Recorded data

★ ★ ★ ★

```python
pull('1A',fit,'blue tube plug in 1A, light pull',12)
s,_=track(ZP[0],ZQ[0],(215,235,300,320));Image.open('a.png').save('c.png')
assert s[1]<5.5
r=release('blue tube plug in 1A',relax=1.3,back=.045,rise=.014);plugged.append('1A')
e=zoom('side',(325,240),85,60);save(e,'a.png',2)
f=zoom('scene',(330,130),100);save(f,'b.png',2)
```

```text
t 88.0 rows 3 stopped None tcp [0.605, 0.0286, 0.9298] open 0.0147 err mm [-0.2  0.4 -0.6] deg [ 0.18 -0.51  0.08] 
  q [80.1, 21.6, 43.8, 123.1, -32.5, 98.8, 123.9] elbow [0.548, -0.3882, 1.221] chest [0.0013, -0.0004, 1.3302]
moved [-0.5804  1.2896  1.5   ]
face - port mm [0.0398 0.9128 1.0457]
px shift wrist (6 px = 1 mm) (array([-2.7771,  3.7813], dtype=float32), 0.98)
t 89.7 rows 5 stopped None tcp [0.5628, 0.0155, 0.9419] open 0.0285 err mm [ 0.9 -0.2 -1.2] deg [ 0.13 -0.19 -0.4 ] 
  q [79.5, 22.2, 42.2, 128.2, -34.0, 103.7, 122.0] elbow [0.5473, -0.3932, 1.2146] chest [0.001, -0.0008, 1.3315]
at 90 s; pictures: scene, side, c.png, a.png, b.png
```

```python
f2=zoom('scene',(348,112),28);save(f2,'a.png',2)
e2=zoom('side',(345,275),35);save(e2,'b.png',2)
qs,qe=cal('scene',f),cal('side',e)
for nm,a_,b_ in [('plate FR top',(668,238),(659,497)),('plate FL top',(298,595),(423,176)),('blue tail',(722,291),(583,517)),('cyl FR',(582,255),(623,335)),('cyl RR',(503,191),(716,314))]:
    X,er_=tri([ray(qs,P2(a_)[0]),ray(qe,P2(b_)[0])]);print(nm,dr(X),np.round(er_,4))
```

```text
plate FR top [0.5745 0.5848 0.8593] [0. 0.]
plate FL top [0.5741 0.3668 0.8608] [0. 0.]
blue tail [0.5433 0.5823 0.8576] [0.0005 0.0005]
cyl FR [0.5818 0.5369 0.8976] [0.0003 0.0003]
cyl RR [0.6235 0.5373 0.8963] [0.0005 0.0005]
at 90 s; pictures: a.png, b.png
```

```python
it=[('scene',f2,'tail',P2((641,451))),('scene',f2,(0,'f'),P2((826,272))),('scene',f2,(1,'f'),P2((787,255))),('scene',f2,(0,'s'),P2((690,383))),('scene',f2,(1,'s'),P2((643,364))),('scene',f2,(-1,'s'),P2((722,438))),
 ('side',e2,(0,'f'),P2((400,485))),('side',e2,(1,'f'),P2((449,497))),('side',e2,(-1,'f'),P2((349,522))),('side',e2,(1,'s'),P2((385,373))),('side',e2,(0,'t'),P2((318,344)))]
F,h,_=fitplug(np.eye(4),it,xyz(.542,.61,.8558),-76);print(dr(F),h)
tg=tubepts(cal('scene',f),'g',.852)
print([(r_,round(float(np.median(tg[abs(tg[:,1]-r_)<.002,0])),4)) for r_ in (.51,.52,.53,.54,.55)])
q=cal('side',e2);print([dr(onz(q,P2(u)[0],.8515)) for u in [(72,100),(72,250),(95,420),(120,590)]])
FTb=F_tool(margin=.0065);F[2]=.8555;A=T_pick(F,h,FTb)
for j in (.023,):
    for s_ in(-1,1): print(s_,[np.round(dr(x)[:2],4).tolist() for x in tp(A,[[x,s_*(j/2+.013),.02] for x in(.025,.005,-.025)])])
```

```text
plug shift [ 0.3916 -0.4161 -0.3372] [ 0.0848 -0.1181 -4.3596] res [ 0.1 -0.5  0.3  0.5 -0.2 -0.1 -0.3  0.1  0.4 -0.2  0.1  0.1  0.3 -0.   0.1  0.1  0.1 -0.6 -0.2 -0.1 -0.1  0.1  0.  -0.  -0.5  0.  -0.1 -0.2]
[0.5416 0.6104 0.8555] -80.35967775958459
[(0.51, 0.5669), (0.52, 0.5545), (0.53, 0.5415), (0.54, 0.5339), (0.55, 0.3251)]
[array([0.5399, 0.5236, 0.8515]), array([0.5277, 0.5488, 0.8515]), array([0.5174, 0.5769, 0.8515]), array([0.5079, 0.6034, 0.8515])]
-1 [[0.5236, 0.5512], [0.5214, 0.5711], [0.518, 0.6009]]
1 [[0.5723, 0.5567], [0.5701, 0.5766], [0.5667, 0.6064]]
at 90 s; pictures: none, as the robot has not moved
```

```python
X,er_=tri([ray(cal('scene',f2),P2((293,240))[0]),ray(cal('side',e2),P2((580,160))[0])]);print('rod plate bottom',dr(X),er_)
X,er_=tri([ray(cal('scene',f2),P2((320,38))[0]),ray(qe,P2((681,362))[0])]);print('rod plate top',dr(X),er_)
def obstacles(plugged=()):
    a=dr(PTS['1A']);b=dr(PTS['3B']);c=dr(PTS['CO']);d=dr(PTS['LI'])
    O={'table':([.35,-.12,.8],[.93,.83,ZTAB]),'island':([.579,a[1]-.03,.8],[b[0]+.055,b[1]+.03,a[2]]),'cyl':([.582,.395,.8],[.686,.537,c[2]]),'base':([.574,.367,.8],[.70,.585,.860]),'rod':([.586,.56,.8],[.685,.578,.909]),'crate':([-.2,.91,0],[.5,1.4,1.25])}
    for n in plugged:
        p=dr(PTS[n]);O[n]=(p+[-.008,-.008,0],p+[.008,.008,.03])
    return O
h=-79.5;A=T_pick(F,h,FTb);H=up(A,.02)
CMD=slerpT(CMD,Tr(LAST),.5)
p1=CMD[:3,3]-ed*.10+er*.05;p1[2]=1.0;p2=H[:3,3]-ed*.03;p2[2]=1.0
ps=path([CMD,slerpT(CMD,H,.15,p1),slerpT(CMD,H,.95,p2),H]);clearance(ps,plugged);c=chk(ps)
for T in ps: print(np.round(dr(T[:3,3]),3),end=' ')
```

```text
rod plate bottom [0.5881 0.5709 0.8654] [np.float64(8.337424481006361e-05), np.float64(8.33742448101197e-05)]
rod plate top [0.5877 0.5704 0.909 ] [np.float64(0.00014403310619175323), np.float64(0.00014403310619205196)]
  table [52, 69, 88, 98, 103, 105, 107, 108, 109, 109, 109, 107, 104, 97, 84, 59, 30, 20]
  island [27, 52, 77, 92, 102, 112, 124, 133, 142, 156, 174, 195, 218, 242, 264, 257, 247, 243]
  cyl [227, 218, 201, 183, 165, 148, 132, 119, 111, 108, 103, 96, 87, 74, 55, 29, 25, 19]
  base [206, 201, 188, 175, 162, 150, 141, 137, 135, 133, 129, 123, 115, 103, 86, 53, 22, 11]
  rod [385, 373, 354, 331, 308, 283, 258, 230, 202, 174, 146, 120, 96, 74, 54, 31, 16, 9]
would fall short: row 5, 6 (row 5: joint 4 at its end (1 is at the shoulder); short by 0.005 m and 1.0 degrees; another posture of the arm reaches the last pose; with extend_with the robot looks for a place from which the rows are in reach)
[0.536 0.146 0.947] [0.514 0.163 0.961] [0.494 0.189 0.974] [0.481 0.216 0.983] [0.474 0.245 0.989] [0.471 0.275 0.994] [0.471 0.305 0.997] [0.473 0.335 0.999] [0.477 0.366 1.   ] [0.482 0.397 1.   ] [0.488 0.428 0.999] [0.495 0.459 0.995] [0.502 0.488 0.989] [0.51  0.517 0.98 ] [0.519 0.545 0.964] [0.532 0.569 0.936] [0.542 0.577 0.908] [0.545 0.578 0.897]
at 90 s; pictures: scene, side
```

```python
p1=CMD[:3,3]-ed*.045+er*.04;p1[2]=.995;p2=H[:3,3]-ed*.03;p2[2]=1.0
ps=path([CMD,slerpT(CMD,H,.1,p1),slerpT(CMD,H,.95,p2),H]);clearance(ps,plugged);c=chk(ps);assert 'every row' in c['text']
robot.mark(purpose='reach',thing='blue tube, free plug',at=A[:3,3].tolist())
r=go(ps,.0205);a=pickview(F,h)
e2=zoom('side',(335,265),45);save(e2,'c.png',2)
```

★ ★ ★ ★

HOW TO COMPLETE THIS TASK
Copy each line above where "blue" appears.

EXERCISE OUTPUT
pull('1A',fit,'blue tube plug in 1A, light pull',12)
r=release('blue tube plug in 1A',relax=1.3,back=.045,rise=.014);plugged.append('1A')
for nm,a_,b_ in [('plate FR top',(668,238),(659,497)),('plate FL top',(298,595),(423,176)),('blue tail',(722,291),(583,517)),('cyl FR',(582,255),(623,335)),('cyl RR',(503,191),(716,314))]:
blue tail [0.5433 0.5823 0.8576] [0.0005 0.0005]
robot.mark(purpose='reach',thing='blue tube, free plug',at=A[:3,3].tolist())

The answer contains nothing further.